1 pound pork tenderloin
1/3 cup flour
1/2 tsp. salt
1/4 tsp. pepper
3 Tbs. butter
3 green onions, sliced, white and green parts
separated
separated
1/3 cup dry white wine
1 cup whipping cream
1/4 cup Dijon mustard
Preparation:
Cut tenderloin crosswise into 1/2 inch thick pieces. Pound between sheets of waxed paper to a thickness of 1/4 inch. Combine flour, salt and pepper in shallow dish. Melt 1 tablespoon butter in large, heavy skillet over medium-high heat. Dredge pork in seasoned flour, shaking off excess. Add 1/3 of pork to skillet and sauté until brown and cooked through, about 2 minutes per side. Transfer to platter and keep warm. Repeat with remaining pork in 2 or more batches, adding 1 tablespoon of butter in skillet for each batch.

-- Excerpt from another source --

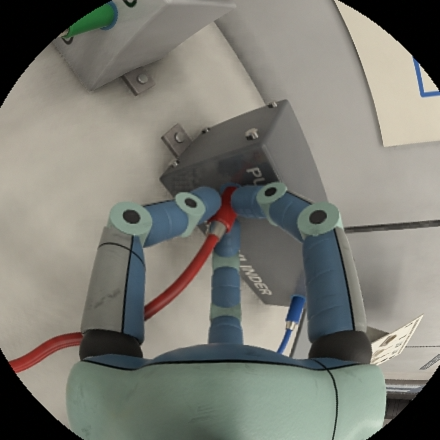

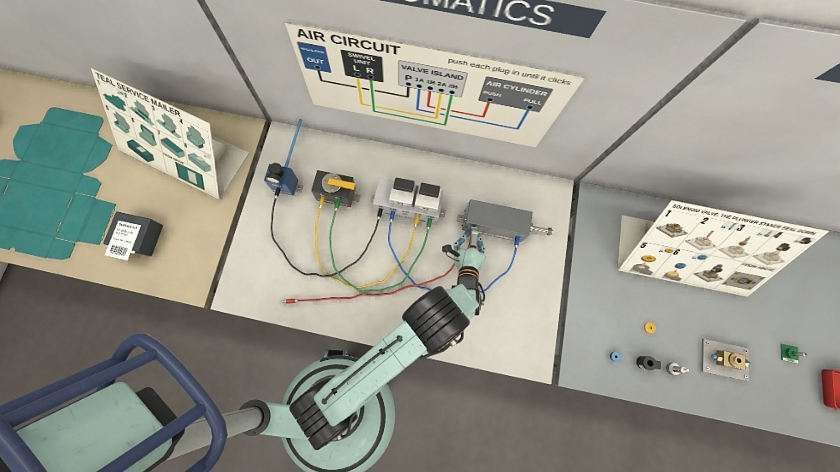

Add white parts of green onions to skillet. Sauté until just tender, about 1 minute. Stir in white wine and boil until liquid is reduced to 2 tablespoons, about 3 minutes. Add whipping cream and simmer until thickened, about 5 minutes. Whisk in Dijon mustard. Season with salt and pepper.
Serving Suggestion:
Spoon sauce over pork and garnish with remaining green onions. Serve hot.